400 to 520 meters are shunting zone, and vehicle will be shunted herein with the ratio of 6:2:2, this region allows vehicle with one Cut rational method normally travel.
(2) optimal velocity model is established
Based on built road model, it is assumed that vehicle data field be automatic driving mode, and can not lane change, gone out data field It is switched to the driving mode traveling of VISSIM default afterwards.The vehicle of data field in the process of moving, position, speed, acceleration Etc. information be output in MATLAB, MATLAB carries out decision to the acceleration of vehicle according to following optimal velocity model, and It returns to VISSIM and carries out real-time control, by this method vehicle real-time exchange information and with optimizing decision under simulating vehicle connected state The automatic Pilot behavior of traveling.Optimal control policy is formulated to nonlinear optimal problem, formula (1) strategy of speed control thus Objective function so that the speed total value of all vehicles is maximum on lane.
This model also uses restraint to parameters such as the speed, acceleration of vehicle, minimum ranges, and formula (2) is to vehicle speed The constraint of degree, the speed of each car is no more than maximum value.Formula (3) is that the minimum range of each car in the same time cannot be big In specified value, minimum range is arranged to 10 meters, i.e. G heremin=10m.Formula (4) is the constraint to acceleration, and acceleration is The decision variable of model, and return to the output valve of control, here a_min=-2m/s2, a_max=2m/s2.Formula (5) description Relationship between speed, acceleration and distance, acceleration is derivative of the speed relative to the time, and speed is operating range phase For the derivative of time.

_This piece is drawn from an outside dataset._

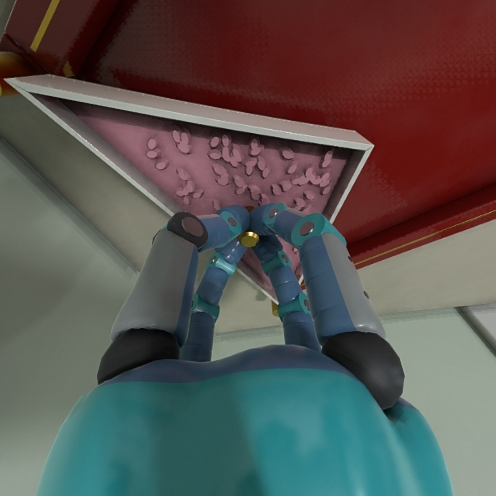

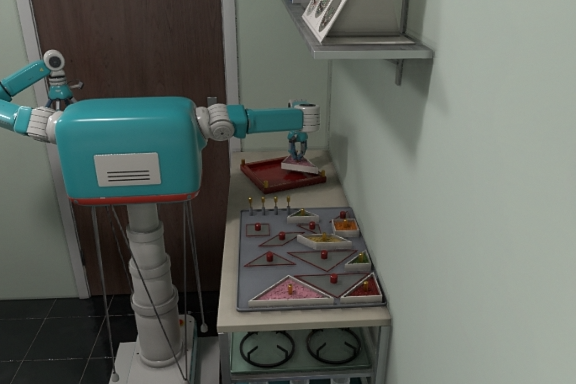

I is the car number on lane in formula;N is the vehicle fleet on lane;T is each time step, which is indicated Second;vi,tFor the speed of a certain vehicle of a certain second;V_max is speed maximum value;GminFor the distance between adjacent two cars minimum Value, xi,tFor the position of certain two vehicles a certain second;A_min is acceleration minimum value;A_max is acceleration maximum value;ai,tIt is a certain The acceleration of a certain vehicle of second.
This model, for a judgement interval, was further divided into 10 1 second decision step-lengths, in each 1 second step with 10 seconds When long beginning, the speed for each car collected, location information are passed in MATLAB by VISSIM, and seismic responses calculated is optimal out It returns to VISSIM after control strategy to be controlled, this decision parameters is the acceleration a of each cari,t, by optimizing these acceleration Degree, reaches the maximized target of general speed of all vehicles in region.
(3) realization of the optimal velocity model in MATLAB
Using fmincon local optimum function, major function is to seek multivariable Constrained Nonlinear functional minimum value, Using the first derivative information of objective function and constraint function, since the initial point given, under conditions of meeting constraint, edge Objective function decline direction iteration, finally converge to locally optimal solution.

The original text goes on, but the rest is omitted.